Thursday, March 17, 2016

Greil Marcus "Self Portrait" Questions


Although I have many questions as much of the vocabulary in these essays rings a bell with our philosophy readings ("decadence," etc. ("Self Portrait"  9)), I wish to bring up two general points which I think direct us more to the art. Of course this particular art is Self Portrait, by Bob Dylan, but it is also the realm of art, which is where music lies and thus where we must go to begin our philosophy of music.

1) Your rhetoric in the 1970 review seems to be doing comparative, narrativizing discourse about Dylan's music. Why is this approach, perhaps central to music and cultural criticism, not itself an imperative that arrives before the art?
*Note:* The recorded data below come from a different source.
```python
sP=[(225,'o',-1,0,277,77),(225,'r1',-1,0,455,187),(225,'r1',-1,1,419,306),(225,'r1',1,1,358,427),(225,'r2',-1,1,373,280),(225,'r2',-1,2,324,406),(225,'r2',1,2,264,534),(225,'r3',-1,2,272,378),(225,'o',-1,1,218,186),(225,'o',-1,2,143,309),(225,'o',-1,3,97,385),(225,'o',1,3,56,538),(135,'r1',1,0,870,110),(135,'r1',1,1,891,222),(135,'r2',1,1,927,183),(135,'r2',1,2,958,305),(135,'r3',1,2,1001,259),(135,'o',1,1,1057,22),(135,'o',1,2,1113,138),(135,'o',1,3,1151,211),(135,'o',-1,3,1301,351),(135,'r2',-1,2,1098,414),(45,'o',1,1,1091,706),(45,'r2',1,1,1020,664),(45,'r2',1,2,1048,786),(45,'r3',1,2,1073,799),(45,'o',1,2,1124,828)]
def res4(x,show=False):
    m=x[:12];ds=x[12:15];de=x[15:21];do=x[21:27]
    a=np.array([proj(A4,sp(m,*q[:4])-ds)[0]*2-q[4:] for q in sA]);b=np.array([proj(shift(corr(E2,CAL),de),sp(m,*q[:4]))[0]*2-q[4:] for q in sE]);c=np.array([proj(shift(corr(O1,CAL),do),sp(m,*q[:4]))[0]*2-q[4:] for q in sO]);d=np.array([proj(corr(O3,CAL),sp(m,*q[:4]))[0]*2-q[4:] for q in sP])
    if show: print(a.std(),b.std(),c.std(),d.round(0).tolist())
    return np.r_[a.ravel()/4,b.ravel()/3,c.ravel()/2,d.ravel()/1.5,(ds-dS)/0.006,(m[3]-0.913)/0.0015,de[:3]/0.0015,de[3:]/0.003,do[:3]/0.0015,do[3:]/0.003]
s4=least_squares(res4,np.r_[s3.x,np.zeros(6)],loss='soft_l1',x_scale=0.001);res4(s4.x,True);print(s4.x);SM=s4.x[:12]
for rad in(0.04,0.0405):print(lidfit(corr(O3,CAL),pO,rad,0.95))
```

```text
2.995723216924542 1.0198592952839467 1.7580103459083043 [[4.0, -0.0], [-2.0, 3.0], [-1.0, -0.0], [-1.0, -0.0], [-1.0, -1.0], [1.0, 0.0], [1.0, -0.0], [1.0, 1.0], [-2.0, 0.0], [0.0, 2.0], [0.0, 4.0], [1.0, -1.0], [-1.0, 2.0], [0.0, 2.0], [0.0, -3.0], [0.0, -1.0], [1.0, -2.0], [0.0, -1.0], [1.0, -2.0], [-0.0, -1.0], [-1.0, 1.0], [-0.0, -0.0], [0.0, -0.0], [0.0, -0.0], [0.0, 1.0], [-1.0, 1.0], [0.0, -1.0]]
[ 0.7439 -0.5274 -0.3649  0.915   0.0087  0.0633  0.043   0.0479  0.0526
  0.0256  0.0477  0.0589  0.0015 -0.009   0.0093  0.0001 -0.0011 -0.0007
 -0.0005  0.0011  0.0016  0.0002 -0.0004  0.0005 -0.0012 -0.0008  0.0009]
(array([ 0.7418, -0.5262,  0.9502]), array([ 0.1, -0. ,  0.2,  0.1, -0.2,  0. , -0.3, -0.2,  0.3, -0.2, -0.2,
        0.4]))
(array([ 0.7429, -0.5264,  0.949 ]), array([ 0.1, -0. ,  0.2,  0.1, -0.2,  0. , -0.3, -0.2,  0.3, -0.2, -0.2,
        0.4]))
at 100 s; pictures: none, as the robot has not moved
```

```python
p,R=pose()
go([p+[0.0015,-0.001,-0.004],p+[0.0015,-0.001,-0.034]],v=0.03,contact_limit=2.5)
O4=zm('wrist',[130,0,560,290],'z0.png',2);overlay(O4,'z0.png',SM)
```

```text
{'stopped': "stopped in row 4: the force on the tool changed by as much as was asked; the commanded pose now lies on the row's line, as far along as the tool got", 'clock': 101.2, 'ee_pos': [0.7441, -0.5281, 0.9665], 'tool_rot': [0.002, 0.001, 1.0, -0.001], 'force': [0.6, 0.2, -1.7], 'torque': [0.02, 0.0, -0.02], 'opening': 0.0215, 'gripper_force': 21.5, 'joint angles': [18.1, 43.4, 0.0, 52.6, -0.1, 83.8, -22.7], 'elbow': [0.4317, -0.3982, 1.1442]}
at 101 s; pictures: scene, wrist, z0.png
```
What keeps this imperative from speaking over, as if louder than or even prior to, the art? Can we listen to music this way without consuming the art altogether?

2) In the liner notes, Dylan immediately begins describing fame as a position of curious sovereignty. Is this a cultural sovereignty? An identitarian one? The language associated with Dylan is always, as both he and you point out, "the voice of a generation..." What do you think we can see in this connection between sovereignty and vocalization? Why is there a need for verbal expression if one is to have power, and therefore responsibility? Is it appropriate or not that Dylan, recognizing this responsibility, makes a retreat from power in Self Portrait? Or does he even?

I understand these are not simple questions, but they are ones I thought of most clearly while listening to the record and while reading the 1970 review and the notes. Looking forward to class!